Audiogon Member, MichaelKingdom is building a new listening room and trying to prepare for the electrical construction that will take place later. He thinks two 20 amp circuits in the 12×22 room are the way to go. What do you think?
If you think you need 2ea 20 amp circuits – do 4 – MUCH cheaper and easier to do now than later 🙂
Place them where you want the equipment to be placed ie if you think you will go for mono blocks down the road, place the outlets where they will be placed. Also remember that you can have more than one outlet on each dedicated circuit. In above example you could place an outlet behind each speaker, both fed from the same breaker.
On wire gauge 12 gauge is required on a 20 amp circuit, but go 10 gauge if you can swing it.
Best of luck on your project and Good listening
Good response from Peter. I ran 4 dedicated 20amp circuits a few years ago and find that I need more now.
+1 for # of outlets. Will your room have any Heat/AC power requirements? If so keep on separate circuit, Same true for lighting and other non audio outlets. Keep the latter two need on opposite phase from the audio circuits.
Thanks for the responses. I am leaning towards 3 dedicated circuits right now – one per mono block and one for the pre. The fourth circuit will be for the lighting, computer etc.
I am wondering about adding 240v to run european equipment. Is this a good idea?
The advice above is good. They are talking about (4) duplex receptacles, with each duplex on its own dedicated circuit. Amps on 20A with #10 is good advice and only a modest upcharge from USA code minimum of #12. Lighting is a separate (5th) ckt. Yes, your electrician will think you are wacky. Good luck.

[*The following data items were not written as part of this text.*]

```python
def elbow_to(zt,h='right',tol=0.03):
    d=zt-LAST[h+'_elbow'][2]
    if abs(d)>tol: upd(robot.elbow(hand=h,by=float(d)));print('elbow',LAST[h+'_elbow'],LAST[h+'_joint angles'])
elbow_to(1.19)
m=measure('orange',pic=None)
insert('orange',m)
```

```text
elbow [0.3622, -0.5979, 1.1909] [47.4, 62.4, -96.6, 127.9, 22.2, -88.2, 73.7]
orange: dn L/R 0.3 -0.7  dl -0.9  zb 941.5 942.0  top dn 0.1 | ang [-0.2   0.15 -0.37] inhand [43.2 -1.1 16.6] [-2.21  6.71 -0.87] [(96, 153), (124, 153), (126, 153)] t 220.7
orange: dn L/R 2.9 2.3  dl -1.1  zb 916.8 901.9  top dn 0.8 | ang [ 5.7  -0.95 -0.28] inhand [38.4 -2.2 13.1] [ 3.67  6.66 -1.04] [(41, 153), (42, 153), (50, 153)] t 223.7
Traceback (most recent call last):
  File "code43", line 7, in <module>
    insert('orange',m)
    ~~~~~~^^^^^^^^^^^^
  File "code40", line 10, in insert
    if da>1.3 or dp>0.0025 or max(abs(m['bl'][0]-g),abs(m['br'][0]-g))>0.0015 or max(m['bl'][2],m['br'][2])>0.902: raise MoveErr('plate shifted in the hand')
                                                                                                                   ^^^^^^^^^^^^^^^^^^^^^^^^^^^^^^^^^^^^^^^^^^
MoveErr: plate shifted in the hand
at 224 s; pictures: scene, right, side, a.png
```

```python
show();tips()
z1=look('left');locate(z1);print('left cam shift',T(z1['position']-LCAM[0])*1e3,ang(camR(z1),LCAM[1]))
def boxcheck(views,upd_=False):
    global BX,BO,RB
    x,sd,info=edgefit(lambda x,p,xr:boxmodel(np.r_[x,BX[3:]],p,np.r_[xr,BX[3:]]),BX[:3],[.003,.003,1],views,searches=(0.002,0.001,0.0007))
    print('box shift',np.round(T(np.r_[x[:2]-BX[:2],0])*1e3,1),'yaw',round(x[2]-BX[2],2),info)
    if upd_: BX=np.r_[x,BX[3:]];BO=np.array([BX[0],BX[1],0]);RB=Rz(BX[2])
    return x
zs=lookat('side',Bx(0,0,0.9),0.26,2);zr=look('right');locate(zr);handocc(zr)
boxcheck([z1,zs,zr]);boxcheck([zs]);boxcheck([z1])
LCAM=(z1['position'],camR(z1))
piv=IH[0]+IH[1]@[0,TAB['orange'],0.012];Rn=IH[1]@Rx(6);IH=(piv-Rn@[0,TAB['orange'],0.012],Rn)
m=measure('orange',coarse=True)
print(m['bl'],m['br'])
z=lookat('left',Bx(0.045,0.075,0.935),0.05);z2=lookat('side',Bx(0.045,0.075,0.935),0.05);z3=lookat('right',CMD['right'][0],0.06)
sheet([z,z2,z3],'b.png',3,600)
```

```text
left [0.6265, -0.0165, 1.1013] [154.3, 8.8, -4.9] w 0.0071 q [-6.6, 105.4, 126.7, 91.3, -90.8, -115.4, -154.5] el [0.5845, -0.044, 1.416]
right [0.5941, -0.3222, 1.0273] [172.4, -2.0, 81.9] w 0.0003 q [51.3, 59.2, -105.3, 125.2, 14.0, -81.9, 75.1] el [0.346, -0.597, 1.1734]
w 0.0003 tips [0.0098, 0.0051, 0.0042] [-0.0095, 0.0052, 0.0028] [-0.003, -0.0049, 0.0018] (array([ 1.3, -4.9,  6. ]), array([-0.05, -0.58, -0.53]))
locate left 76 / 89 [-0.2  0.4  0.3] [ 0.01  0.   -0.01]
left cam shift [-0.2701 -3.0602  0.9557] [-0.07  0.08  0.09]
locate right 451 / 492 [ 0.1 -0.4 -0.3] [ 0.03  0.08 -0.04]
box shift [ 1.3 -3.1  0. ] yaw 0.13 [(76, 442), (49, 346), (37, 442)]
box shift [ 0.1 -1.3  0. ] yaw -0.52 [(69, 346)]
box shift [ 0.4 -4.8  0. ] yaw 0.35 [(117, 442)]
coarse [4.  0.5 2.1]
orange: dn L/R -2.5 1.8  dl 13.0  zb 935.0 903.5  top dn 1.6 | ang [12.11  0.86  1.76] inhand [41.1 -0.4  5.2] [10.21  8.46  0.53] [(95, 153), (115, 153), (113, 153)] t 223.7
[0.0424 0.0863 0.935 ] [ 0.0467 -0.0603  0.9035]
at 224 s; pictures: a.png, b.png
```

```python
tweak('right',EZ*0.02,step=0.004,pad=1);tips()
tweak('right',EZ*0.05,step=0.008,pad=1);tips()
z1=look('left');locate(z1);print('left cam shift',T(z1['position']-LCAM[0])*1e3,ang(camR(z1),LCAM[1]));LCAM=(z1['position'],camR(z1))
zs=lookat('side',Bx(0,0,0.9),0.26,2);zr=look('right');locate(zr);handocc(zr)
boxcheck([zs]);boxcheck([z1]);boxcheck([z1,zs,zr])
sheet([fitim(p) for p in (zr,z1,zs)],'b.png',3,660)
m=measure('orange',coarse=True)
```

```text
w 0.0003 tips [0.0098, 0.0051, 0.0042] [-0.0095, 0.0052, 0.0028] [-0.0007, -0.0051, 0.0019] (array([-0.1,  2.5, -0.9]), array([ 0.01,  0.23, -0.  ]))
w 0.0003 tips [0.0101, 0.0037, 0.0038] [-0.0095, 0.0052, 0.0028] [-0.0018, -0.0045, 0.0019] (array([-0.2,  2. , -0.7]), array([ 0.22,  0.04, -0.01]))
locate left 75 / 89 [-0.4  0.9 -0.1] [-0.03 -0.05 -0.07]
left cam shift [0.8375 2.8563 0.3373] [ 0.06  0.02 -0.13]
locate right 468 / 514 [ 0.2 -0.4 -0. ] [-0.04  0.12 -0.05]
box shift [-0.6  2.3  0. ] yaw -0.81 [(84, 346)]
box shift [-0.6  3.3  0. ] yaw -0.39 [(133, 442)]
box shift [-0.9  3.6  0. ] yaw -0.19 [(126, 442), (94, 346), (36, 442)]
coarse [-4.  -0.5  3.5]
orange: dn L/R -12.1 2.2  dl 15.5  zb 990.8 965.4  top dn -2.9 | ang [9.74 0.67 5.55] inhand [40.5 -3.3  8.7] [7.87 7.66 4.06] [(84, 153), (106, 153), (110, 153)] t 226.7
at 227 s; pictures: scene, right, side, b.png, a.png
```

I did run 2 ea 220 Volt lines into my room (1 on the amp wall and one on the front end all) in addition to the 6 ea 120V lines so that I can run 220V equipment when needed. I was however made aware of, here on this forum, that it is not up to code to do so in a residential setting so your electrician may not want to do it for you.
Best of luck
It’s not code to run 220 power in a residential setting? I’m curious where you got your information. Electric dryers, water heaters, and ranges all run on 220 power. There is no code that says you can’t have 220 power in your house. Or even three phase for that matter.
I don’t know any stereo gear that runs on 220v, however.
Running 220/240 single phase into a dwelling is not an issue, but there are probably restrictions on the type of room, e.g. a bedroom, you can run it to. This should be checked with the local building inspector. I concur with S7horton about the availability of 220 VAC 60 Hz equipment, very few if any. My only recollection of a 220 VAC unit was a Very high current amp a few years back in a show report. An important comment on European equipment, it is designed for 50 Hz and won’t work on our 220 (60 Hz). You would need a transformer or power regenerator to use it.
it is actually easier for a transformer to run on 60 Hz than on 50hz and most of the equipment will happily run on 60Hz. In most equipment the AC signal is rectified as soon as it enters the machine at which point the AC line frequency is irrelevant. If the transformer have multi winding primaries its only a matter of running these in parallel for 117V operation and series for 234V operation.
Some of the larger companies that wish to control where their equipment ends up do build some frequency monitoring devices into their stuff to prevent its use in other markets than originally sold. However without these the equipment would happily work on either 50 or 60 hz.
You’ll probably need Arc Fault Circuit Interrupter breakers for each circuit.
I just did my 10×20 room. I had one outlet for AC and lights, one just for audio that has 8 outlets. Besides all the suggestions, one thing I wish I should have also added was running 2 sets of opposite phases into the audio outlet for noise cancellation.
Pay particular attention to the construction phase for quality work. If you can stagger the studs with any common walls that would help with sound isolation. Also seal any air gaps with acoustic calk such as baseboards, outlets etc. Sound will travel!
Might I suggest you consider building your listening room to the golden ratio, which is 1.618:1? This would require minimal physical, but acoustically significant changes to the proportions of the room to avoid standing waves and enhance the sound at all frequencies and locations in the room.
To modify your present plans to the golden ratio, you could modify as follows:
If your longest dimension must be 22 ft, your short dimension would be lengthened to 13.6 feet and the ceiling would be 8.4 (~ 8′ 5″) high.
If 12′ must be your maximum width, shorten the long dimension to 19.4′ (19′ 5″) with a ceiling height of 7.4′.
This should make the speaker/room interface easier to tune, minimize standing waves and sickouts, and require less room treatment for a full, natural sound that is consistent throughout the room.
After all, George Cardas built his cable company on this principle.